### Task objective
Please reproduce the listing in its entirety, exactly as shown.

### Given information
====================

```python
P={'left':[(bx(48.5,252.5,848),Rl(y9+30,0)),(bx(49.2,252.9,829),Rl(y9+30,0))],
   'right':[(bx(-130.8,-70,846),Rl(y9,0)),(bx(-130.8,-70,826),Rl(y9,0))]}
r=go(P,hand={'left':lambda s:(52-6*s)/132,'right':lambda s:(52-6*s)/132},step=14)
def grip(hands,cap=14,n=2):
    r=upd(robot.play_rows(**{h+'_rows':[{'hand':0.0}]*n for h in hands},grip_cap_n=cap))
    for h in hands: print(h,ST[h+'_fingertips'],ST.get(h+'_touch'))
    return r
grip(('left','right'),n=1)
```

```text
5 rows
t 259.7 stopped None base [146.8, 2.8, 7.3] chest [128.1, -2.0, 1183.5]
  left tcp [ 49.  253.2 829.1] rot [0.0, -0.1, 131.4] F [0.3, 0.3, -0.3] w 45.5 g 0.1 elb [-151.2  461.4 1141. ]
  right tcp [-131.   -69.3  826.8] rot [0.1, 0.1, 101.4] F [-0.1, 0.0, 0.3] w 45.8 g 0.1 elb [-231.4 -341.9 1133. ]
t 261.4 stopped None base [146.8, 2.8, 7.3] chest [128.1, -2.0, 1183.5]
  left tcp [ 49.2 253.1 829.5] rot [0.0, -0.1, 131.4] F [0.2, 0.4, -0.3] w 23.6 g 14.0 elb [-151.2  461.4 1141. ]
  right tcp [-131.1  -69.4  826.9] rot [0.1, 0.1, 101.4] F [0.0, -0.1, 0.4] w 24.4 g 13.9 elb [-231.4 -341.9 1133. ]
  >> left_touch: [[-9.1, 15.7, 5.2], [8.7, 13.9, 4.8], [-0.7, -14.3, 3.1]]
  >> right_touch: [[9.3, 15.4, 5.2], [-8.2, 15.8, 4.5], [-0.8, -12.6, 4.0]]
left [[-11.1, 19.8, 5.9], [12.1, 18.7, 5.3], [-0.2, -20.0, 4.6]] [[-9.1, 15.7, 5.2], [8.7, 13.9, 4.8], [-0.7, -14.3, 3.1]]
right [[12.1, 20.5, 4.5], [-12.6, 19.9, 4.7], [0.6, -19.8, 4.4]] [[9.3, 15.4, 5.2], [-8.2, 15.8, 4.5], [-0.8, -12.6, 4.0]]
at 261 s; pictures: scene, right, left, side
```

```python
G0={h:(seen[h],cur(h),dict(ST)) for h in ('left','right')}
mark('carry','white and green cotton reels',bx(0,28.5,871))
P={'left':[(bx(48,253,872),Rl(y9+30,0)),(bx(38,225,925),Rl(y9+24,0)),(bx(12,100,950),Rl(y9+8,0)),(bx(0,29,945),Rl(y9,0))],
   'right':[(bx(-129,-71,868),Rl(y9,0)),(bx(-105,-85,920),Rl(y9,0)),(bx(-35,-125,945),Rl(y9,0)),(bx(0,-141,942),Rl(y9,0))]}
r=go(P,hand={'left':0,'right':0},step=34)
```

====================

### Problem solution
```python
P={'left':[(bx(48.5,252.5,848),Rl(y9+30,0)),(bx(49.2,252.9,829),Rl(y9+30,0))],
   'right':[(bx(-130.8,-70,846),Rl(y9,0)),(bx(-130.8,-70,826),Rl(y9,0))]}
r=go(P,hand={'left':lambda s:(52-6*s)/132,'right':lambda s:(52-6*s)/132},step=14)
def grip(hands,cap=14,n=2):
    r=upd(robot.play_rows(**{h+'_rows':[{'hand':0.0}]*n for h in hands},grip_cap_n=cap))
    for h in hands: print(h,ST[h+'_fingertips'],ST.get(h+'_touch'))
    return r
grip(('left','right'),n=1)
```

```text
5 rows
t 259.7 stopped None base [146.8, 2.8, 7.3] chest [128.1, -2.0, 1183.5]
  left tcp [ 49.  253.2 829.1] rot [0.0, -0.1, 131.4] F [0.3, 0.3, -0.3] w 45.5 g 0.1 elb [-151.2  461.4 1141. ]
  right tcp [-131.   -69.3  826.8] rot [0.1, 0.1, 101.4] F [-0.1, 0.0, 0.3] w 45.8 g 0.1 elb [-231.4 -341.9 1133. ]
t 261.4 stopped None base [146.8, 2.8, 7.3] chest [128.1, -2.0, 1183.5]
  left tcp [ 49.2 253.1 829.5] rot [0.0, -0.1, 131.4] F [0.2, 0.4, -0.3] w 23.6 g 14.0 elb [-151.2  461.4 1141. ]
  right tcp [-131.1  -69.4  826.9] rot [0.1, 0.1, 101.4] F [0.0, -0.1, 0.4] w 24.4 g 13.9 elb [-231.4 -341.9 1133. ]
  >> left_touch: [[-9.1, 15.7, 5.2], [8.7, 13.9, 4.8], [-0.7, -14.3, 3.1]]
  >> right_touch: [[9.3, 15.4, 5.2], [-8.2, 15.8, 4.5], [-0.8, -12.6, 4.0]]
left [[-11.1, 19.8, 5.9], [12.1, 18.7, 5.3], [-0.2, -20.0, 4.6]] [[-9.1, 15.7, 5.2], [8.7, 13.9, 4.8], [-0.7, -14.3, 3.1]]
right [[12.1, 20.5, 4.5], [-12.6, 19.9, 4.7], [0.6, -19.8, 4.4]] [[9.3, 15.4, 5.2], [-8.2, 15.8, 4.5], [-0.8, -12.6, 4.0]]
at 261 s; pictures: scene, right, left, side
```

```python
G0={h:(seen[h],cur(h),dict(ST)) for h in ('left','right')}
mark('carry','white and green cotton reels',bx(0,28.5,871))
P={'left':[(bx(48,253,872),Rl(y9+30,0)),(bx(38,225,925),Rl(y9+24,0)),(bx(12,100,950),Rl(y9+8,0)),(bx(0,29,945),Rl(y9,0))],
   'right':[(bx(-129,-71,868),Rl(y9,0)),(bx(-105,-85,920),Rl(y9,0)),(bx(-35,-125,945),Rl(y9,0)),(bx(0,-141,942),Rl(y9,0))]}
r=go(P,hand={'left':0,'right':0},step=34)
```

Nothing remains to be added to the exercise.